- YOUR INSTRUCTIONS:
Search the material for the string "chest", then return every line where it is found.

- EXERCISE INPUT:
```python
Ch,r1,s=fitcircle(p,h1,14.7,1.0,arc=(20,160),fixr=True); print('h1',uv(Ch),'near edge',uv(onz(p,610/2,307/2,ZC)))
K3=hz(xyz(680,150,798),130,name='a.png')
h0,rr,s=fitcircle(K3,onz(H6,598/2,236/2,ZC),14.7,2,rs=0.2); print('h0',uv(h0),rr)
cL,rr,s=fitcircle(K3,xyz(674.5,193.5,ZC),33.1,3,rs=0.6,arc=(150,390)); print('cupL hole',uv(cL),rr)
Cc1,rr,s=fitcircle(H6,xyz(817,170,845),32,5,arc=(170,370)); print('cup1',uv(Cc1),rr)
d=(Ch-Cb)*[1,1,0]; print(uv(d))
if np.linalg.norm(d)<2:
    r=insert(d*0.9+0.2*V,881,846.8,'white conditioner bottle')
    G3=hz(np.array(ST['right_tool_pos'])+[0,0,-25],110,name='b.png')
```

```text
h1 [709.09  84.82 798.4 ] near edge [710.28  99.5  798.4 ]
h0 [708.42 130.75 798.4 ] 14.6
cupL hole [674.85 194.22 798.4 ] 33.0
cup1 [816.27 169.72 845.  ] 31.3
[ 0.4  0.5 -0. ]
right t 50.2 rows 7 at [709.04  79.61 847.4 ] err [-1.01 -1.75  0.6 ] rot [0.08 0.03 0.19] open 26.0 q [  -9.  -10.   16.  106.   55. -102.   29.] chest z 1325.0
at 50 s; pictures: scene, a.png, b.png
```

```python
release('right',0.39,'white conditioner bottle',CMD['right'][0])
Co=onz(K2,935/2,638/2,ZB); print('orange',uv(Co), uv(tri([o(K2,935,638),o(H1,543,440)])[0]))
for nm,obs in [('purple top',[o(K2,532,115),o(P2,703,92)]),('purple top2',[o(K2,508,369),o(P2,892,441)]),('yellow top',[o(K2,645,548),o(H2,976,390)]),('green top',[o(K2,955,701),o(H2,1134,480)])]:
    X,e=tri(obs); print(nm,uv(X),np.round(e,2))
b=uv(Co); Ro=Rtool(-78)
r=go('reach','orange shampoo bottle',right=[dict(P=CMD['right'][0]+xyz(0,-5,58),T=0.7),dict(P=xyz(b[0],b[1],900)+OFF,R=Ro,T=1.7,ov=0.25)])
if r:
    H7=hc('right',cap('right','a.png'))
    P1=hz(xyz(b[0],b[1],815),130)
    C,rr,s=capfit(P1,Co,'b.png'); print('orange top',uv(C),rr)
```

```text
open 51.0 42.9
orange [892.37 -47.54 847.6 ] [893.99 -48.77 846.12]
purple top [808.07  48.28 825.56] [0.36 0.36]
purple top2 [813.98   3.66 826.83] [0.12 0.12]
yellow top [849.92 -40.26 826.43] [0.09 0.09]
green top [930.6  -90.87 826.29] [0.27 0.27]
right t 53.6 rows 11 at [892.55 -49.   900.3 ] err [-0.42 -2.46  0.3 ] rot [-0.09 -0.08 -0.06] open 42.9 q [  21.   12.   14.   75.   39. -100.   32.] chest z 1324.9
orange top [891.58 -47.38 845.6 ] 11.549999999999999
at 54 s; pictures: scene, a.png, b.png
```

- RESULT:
right t 50.2 rows 7 at [709.04  79.61 847.4 ] err [-1.01 -1.75  0.6 ] rot [0.08 0.03 0.19] open 26.0 q [  -9.  -10.   16.  106.   55. -102.   29.] chest z 1325.0
right t 53.6 rows 11 at [892.55 -49.   900.3 ] err [-0.42 -2.46  0.3 ] rot [-0.09 -0.08 -0.06] open 42.9 q [  21.   12.   14.   75.   39. -100.   32.] chest z 1324.9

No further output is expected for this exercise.